Hi,

I'm wondering whether "sharded replication" is possible with Akka. Let me 
describe that in more detail.

In my model, entities contain caches that are very expensive to recreate 
from scratch (because they cache results of multiple calls to several 
external systems). So I can't just use cluster sharding, because that would 
result in one actor per entity, and when the node where that actor is 
running goes down, the data is lost. On the other hand, since this data 
still can be fetched, I don't want to persist it. What I want is to 
replicate each cache across a few nodes in the cluster.

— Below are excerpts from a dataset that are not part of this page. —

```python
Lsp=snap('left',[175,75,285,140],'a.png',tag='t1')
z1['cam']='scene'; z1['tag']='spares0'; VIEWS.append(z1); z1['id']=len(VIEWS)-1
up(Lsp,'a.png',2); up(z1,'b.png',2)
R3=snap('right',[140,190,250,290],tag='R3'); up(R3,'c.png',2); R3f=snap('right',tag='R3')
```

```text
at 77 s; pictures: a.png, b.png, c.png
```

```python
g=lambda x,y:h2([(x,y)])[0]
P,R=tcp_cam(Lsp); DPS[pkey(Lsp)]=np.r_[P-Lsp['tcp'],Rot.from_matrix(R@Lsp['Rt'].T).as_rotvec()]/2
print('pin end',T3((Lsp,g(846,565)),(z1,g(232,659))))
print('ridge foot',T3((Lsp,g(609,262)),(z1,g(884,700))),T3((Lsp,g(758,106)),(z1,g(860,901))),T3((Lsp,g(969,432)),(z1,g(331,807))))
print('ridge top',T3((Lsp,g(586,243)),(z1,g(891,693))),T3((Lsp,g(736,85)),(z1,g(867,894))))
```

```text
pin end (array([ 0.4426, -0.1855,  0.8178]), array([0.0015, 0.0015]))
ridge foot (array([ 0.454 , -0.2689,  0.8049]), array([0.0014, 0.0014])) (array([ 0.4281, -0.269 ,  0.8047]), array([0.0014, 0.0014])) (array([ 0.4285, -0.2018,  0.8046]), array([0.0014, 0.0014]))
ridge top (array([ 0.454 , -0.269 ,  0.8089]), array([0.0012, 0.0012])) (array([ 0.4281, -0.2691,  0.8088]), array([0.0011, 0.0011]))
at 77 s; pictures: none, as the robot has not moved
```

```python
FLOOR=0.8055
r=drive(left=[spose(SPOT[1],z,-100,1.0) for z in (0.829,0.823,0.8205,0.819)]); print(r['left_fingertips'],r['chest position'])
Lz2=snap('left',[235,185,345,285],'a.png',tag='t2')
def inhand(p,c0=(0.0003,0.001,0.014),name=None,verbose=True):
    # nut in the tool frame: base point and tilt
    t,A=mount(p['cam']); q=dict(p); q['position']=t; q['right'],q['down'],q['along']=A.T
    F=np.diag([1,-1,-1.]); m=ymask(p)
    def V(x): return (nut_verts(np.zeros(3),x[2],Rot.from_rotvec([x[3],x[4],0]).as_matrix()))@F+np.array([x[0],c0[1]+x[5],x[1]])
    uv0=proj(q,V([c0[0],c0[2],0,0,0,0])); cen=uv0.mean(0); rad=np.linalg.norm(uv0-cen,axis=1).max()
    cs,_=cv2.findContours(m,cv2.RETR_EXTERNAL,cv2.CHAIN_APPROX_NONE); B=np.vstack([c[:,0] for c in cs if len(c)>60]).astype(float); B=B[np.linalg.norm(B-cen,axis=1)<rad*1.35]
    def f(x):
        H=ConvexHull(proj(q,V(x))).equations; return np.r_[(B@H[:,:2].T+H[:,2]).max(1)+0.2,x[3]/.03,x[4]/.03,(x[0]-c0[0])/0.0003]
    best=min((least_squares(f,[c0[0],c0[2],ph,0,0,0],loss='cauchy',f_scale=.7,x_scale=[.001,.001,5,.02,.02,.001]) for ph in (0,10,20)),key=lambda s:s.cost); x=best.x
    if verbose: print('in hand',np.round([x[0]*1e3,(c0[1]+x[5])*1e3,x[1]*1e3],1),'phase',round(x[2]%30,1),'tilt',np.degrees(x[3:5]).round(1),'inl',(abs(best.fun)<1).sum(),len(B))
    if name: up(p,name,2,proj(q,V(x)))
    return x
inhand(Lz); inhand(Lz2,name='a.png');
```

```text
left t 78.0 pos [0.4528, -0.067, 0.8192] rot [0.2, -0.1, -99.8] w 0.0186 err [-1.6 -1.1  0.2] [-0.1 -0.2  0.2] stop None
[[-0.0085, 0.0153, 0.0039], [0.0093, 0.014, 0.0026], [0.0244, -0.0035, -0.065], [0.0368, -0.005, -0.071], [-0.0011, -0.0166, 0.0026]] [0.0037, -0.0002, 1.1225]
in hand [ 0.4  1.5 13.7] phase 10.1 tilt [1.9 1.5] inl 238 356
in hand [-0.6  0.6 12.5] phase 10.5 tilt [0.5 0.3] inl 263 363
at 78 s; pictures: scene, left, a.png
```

After reading the documentation, I initially thought about "master-slave 
replication": for each entity actor, setup a router that manages a pool of 
worker actors that receive new values whenever the actor updates its cache. 
Then clients of this entity would be load-balanced across these worker 
actors. (The clients are OK with non-monotonic reads.) Whenever the 
"master" actor fails, one of the slaves should be promoted. 
Note that though clients are OK with non-monotonic reads, writes must be 
monotonic: older values in the cache must not overwrite newer values. So 
promotion would require some complex merging of slave data. 
A similar problem is behaviour during netsplit: after the partition heals, 
masters need to merge their caches.
And I glossed over the promotion details, and how the clients locate the 
actors after the master fails, etc. All in all, this case doesn't seem to 
be handled by cluster sharding and routers out of the box.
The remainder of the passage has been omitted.